Em 1825, os parentes de um paciente que estava se recuperando de uma fratura no Hospital St. George, em Londres, viram o familiar deitado em lençóis molhados e sujos, cheios de fungos e vermes.

Segundo o relato, nem o homem aflito, nem os outros com quem dividia o espaço, se queixaram das condições do local, porque acreditavam que elas eram normais.

Aqueles que tiveram a má sorte de serem admitidos naquele ou em outros hospitais da época estavam acostumados aos horrores que as instituições apresentavam.

Tudo cheirava a urina, vômito e outros fluidos corporais. O odor era tão intenso que a equipe às vezes caminhava com lenços pressionados contra o nariz.

Os médicos, entretanto, também não tinham aroma de rosas. Esses profissionais raramente lavavam as mãos ou os instrumentos de trabalho – exalavam o que era chamado, de forma elogiosa, de “fedor tradicional do hospital”.

As salas de cirurgia estavam tão sujas quanto os cirurgiões que trabalhavam nelas. Conforme o relato, no meio da sala havia uma mesa de madeira manchada com traços reveladores de corpos que haviam passado por ali, enquanto o chão estava coberto de serragem para absorver o sangue que escorria.
E havia alguém que tinha salário maior do que o dos médicos: o “caçador de insetos”. Seu trabalho era livrar os colchões dos piolhos.

Os hospitais eram um terreno fértil para a infecção e forneciam as instalações mais primitivas para os doentes e moribundos, muitos dos quais alojados em salas com pouca ventilação ou acesso a água limpa.

Nesse período, era mais seguro ser tratado em casa do que em um hospital, onde as taxas de mortalidade eram de três a cinco vezes maiores do que em ambientes domésticos.

Como resultado dessa miséria, eles eram conhecidos como “Casas da Morte”.

Por favor lavar as mãos

No meio daquele mundo que ainda não entendia os germes, um homem tentou aplicar métodos científicos para impedir a propagação de infecções.

Ele se chamava Ignaz Semmelweis.

Este médico húngaro tentou implementar um sistema de lavagem das mãos em hospitais de Viena na década de 1840 para reduzir as taxas de mortalidade nas maternidades.

Foi uma tentativa digna, mas fracassada, pois Semmelweis acabou sendo demonizado por seus colegas.

Depois, no entanto, ele ficou conhecido como o “Salvador das Mães”.

Um mundo sem germes

Semmelweis trabalhava no Hospital Geral de Viena, onde a morte perseguia os doentes tão regularmente quanto em qualquer outro hospital da época.

Antes do triunfo da teoria dos germes, na segunda metade do século 19, a ideia de que as más condições ​​dos hospitais desempenhavam um papel importante na disseminação de infecções e doenças não passava pela cabeça de muitos médicos.

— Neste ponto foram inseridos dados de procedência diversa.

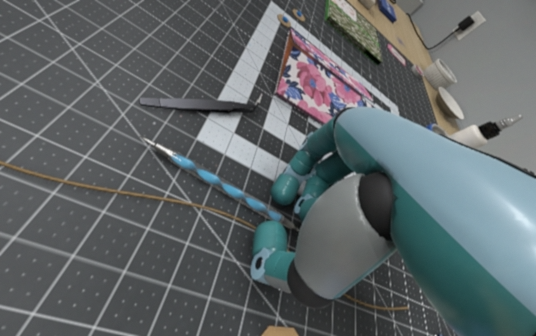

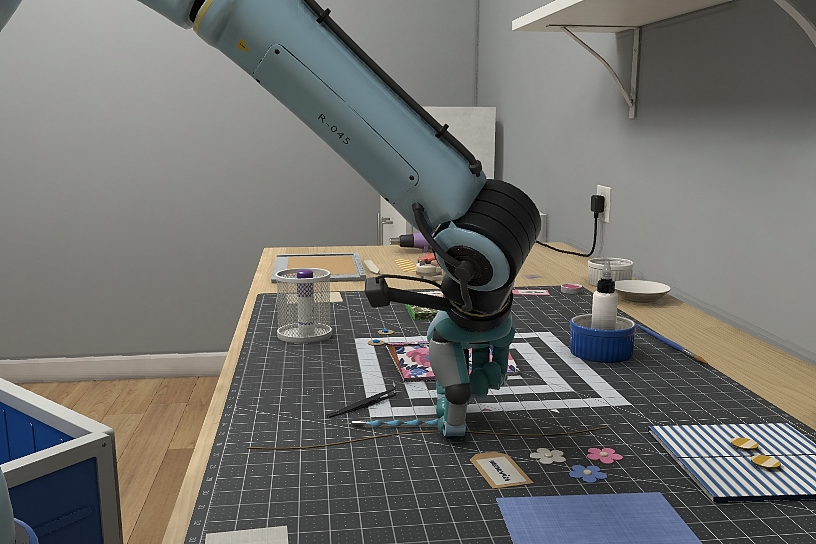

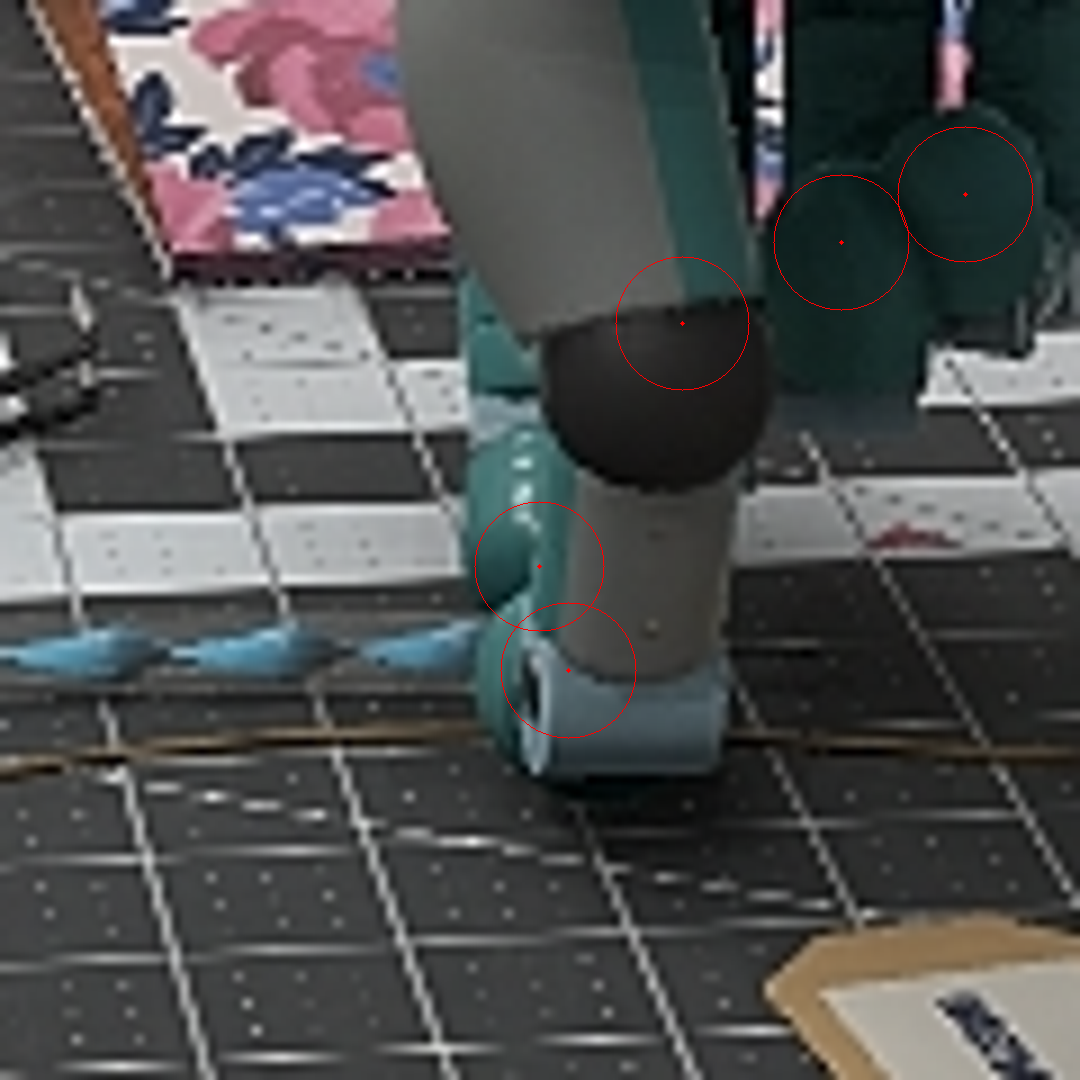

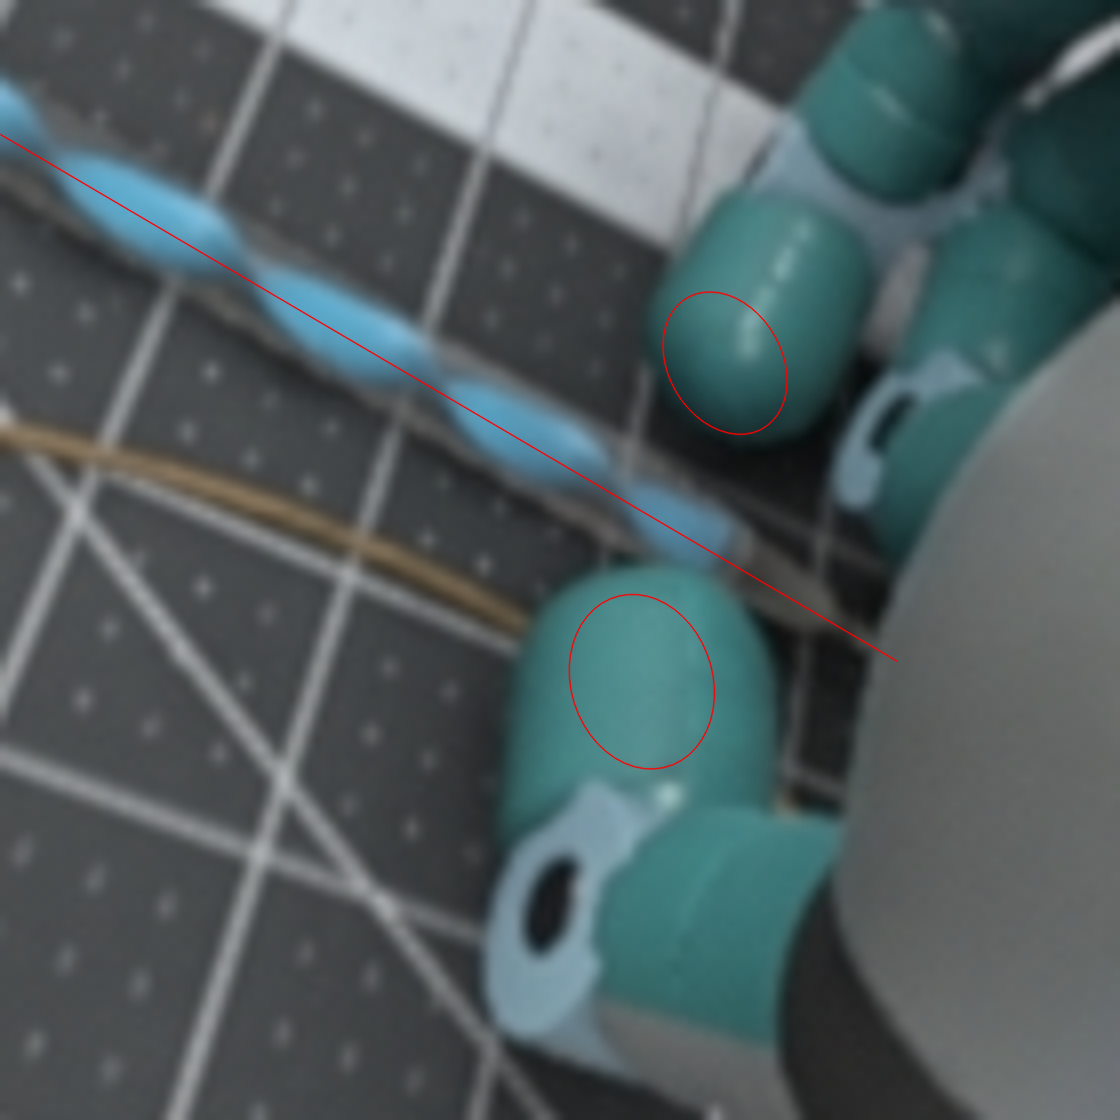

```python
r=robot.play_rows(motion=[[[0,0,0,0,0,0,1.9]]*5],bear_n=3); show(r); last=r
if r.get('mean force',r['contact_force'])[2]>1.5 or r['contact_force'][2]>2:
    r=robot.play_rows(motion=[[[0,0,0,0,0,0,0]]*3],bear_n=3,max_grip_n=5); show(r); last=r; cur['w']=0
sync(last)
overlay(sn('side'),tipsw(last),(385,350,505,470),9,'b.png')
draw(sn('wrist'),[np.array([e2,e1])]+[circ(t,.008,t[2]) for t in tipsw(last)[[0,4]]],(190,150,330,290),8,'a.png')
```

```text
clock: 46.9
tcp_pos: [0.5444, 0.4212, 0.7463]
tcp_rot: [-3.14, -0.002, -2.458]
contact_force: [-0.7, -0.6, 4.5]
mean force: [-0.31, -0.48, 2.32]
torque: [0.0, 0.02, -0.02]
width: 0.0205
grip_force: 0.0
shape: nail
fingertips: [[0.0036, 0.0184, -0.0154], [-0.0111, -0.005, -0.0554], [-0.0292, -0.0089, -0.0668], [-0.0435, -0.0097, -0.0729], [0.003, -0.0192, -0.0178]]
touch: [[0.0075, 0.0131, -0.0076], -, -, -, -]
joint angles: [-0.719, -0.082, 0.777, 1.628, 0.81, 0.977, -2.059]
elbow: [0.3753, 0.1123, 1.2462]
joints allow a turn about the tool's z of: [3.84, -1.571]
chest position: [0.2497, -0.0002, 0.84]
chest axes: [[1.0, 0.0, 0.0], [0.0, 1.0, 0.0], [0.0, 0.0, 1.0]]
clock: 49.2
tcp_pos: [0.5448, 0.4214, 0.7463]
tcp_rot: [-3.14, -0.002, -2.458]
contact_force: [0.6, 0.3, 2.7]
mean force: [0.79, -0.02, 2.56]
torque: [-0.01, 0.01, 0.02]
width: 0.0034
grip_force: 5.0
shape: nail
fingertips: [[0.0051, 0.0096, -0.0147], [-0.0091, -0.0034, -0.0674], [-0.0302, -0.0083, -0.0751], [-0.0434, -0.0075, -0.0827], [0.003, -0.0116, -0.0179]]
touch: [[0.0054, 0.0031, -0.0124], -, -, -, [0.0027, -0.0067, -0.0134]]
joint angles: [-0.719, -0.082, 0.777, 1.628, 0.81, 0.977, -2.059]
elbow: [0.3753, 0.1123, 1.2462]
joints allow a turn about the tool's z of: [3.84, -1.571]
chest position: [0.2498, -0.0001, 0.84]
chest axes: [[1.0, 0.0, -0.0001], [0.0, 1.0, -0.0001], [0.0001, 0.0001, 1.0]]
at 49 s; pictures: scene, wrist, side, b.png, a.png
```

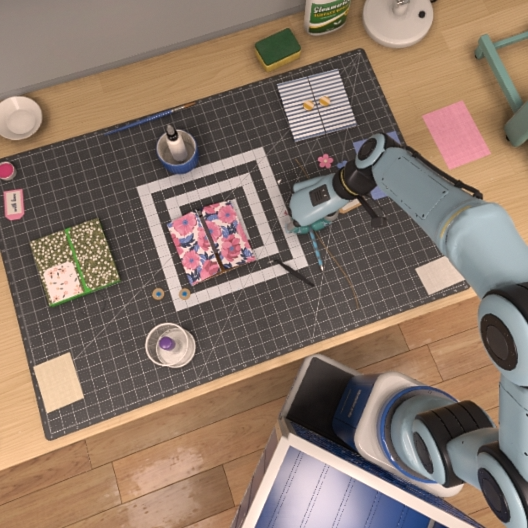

“Para nós, é difícil imaginar um mundo em que as pessoas não sabiam da existência de germes ou bactérias”, diz Barron H. Lerner, da Faculdade de Medicina Langone da Universidade de Nova York.

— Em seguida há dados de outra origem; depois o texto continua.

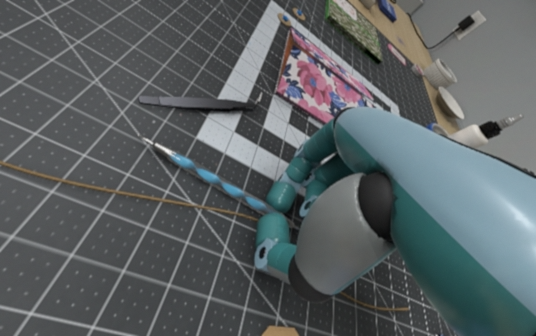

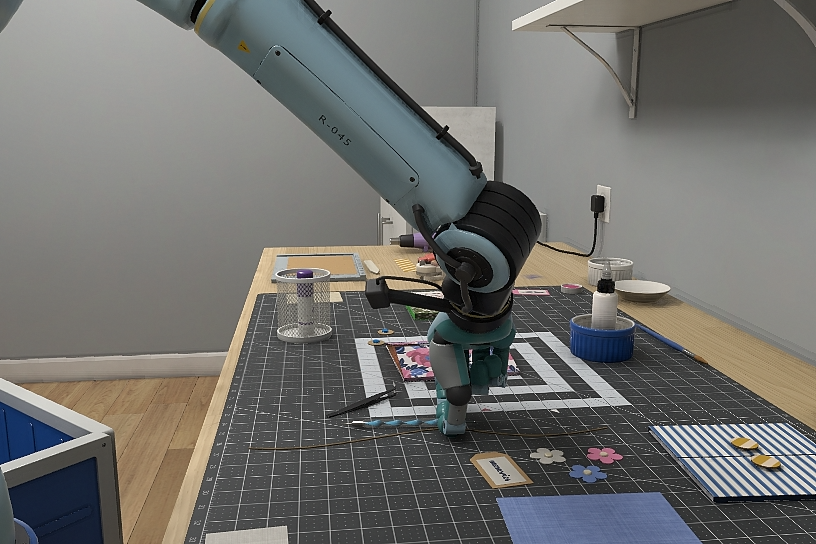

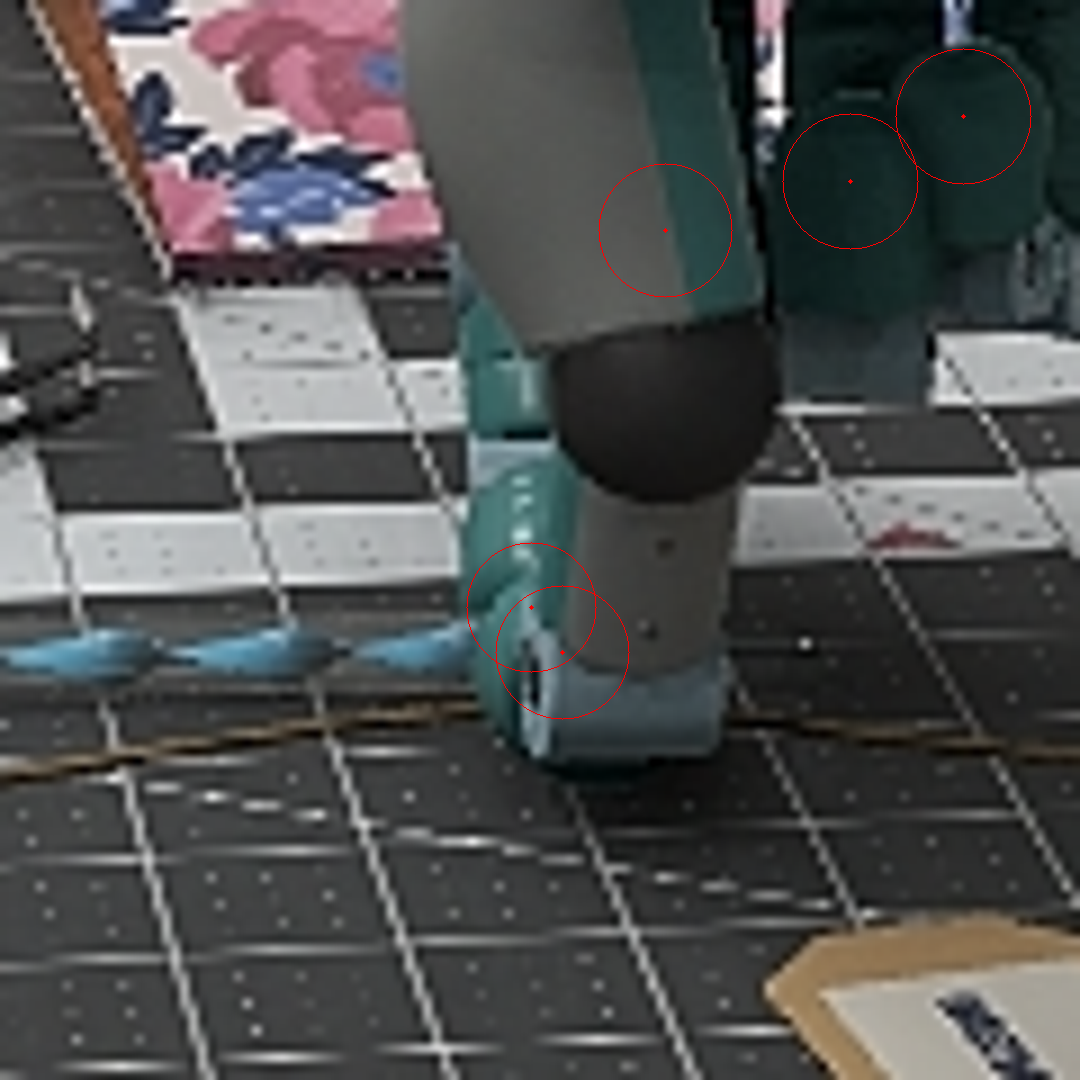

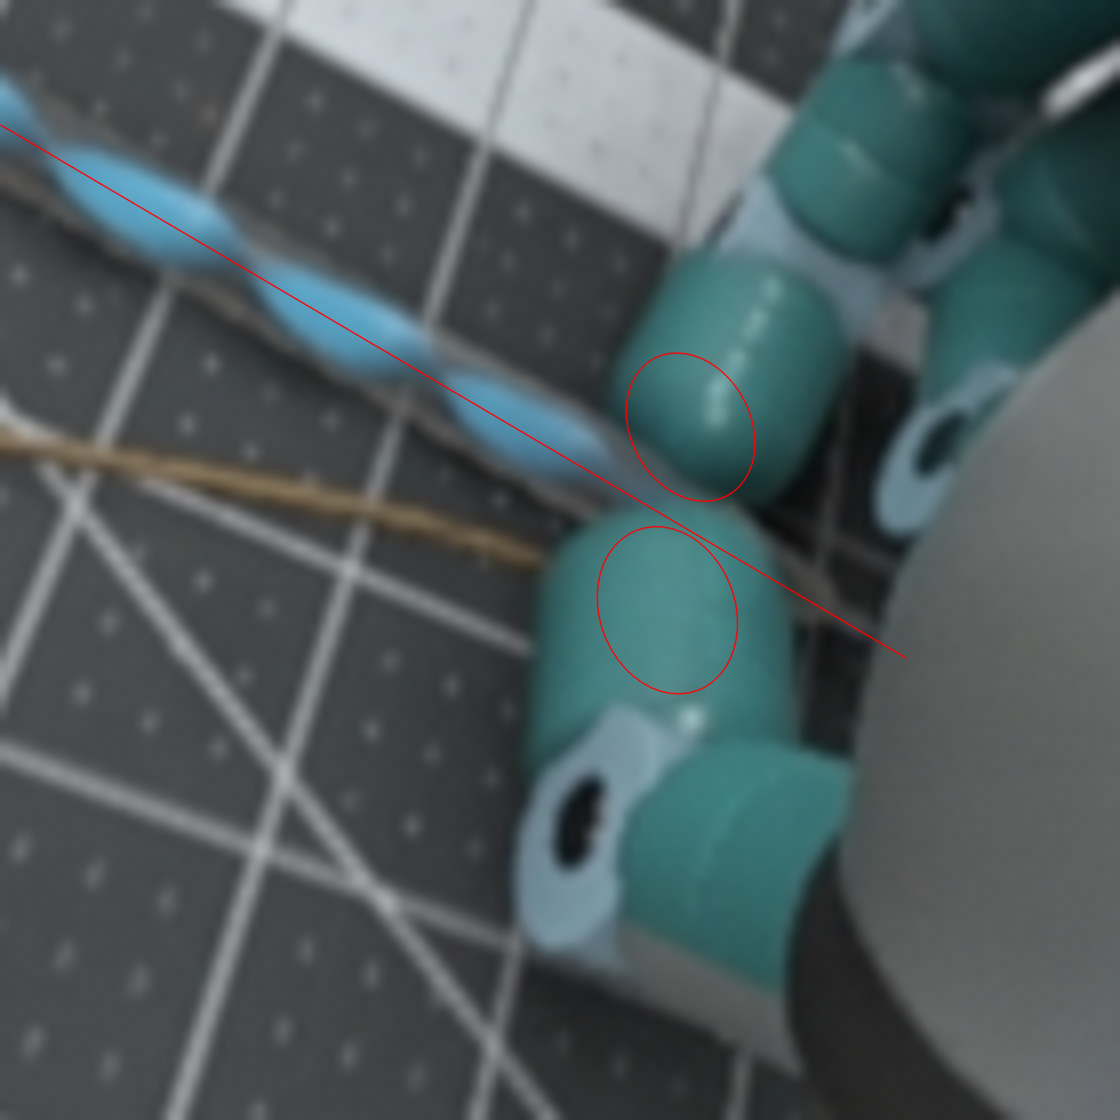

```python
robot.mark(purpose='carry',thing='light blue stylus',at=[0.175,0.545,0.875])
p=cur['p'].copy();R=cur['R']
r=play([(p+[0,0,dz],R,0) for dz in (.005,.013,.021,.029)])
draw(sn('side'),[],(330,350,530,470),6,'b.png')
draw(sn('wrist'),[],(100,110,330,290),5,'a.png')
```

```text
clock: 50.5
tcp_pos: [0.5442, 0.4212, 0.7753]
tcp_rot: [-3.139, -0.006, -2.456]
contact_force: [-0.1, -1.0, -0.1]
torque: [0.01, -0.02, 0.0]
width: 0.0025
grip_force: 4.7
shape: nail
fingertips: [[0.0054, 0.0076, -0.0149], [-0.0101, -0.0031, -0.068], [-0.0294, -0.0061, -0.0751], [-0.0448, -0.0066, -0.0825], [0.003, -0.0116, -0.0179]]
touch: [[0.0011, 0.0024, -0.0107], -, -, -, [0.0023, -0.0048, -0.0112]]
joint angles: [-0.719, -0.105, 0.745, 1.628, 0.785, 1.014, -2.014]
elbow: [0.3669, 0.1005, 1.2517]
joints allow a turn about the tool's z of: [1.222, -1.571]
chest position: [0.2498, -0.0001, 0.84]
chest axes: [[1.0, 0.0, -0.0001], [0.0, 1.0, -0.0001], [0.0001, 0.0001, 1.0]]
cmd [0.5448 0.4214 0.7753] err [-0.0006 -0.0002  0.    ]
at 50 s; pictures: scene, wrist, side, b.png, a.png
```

“Em meados do século 19, acreditava-se que as doenças se espalhavam por meio das nuvens de um vapor venenoso, no qual partículas de matéria em decomposição chamadas ‘miasmas’ eram jogadas no ar”.

Desequilíbrio

Entre as pessoas em maior risco estavam as mulheres grávidas, particularmente as que sofreram com problemas durante o parto, pois as feridas abertas eram o habitat ideal para bactérias que médicos e cirurgiões carregavam de um lado para o outro.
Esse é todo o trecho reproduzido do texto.